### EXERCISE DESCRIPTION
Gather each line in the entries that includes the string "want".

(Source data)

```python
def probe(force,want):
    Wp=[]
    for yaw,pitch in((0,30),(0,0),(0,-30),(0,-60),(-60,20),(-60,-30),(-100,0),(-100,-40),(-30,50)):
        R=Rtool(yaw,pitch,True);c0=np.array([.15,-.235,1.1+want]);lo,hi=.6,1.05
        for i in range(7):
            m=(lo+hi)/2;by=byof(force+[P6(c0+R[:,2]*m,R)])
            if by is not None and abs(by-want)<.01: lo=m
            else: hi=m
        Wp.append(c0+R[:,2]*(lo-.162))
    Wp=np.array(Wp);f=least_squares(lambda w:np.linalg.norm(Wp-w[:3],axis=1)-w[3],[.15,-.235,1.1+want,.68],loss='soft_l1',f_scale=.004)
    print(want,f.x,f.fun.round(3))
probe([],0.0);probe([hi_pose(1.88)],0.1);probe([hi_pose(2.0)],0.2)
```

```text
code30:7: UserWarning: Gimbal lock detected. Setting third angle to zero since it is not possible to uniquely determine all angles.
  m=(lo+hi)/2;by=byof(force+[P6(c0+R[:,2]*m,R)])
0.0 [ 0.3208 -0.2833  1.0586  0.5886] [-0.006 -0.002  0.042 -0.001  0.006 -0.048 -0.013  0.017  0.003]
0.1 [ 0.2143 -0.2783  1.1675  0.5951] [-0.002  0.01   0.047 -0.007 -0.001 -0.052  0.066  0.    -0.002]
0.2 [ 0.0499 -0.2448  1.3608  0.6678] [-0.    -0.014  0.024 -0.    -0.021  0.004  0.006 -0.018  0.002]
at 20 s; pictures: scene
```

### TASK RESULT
def probe(force,want):
        R=Rtool(yaw,pitch,True);c0=np.array([.15,-.235,1.1+want]);lo,hi=.6,1.05
            if by is not None and abs(by-want)<.01: lo=m
    Wp=np.array(Wp);f=least_squares(lambda w:np.linalg.norm(Wp-w[:3],axis=1)-w[3],[.15,-.235,1.1+want,.68],loss='soft_l1',f_scale=.004)
    print(want,f.x,f.fun.round(3))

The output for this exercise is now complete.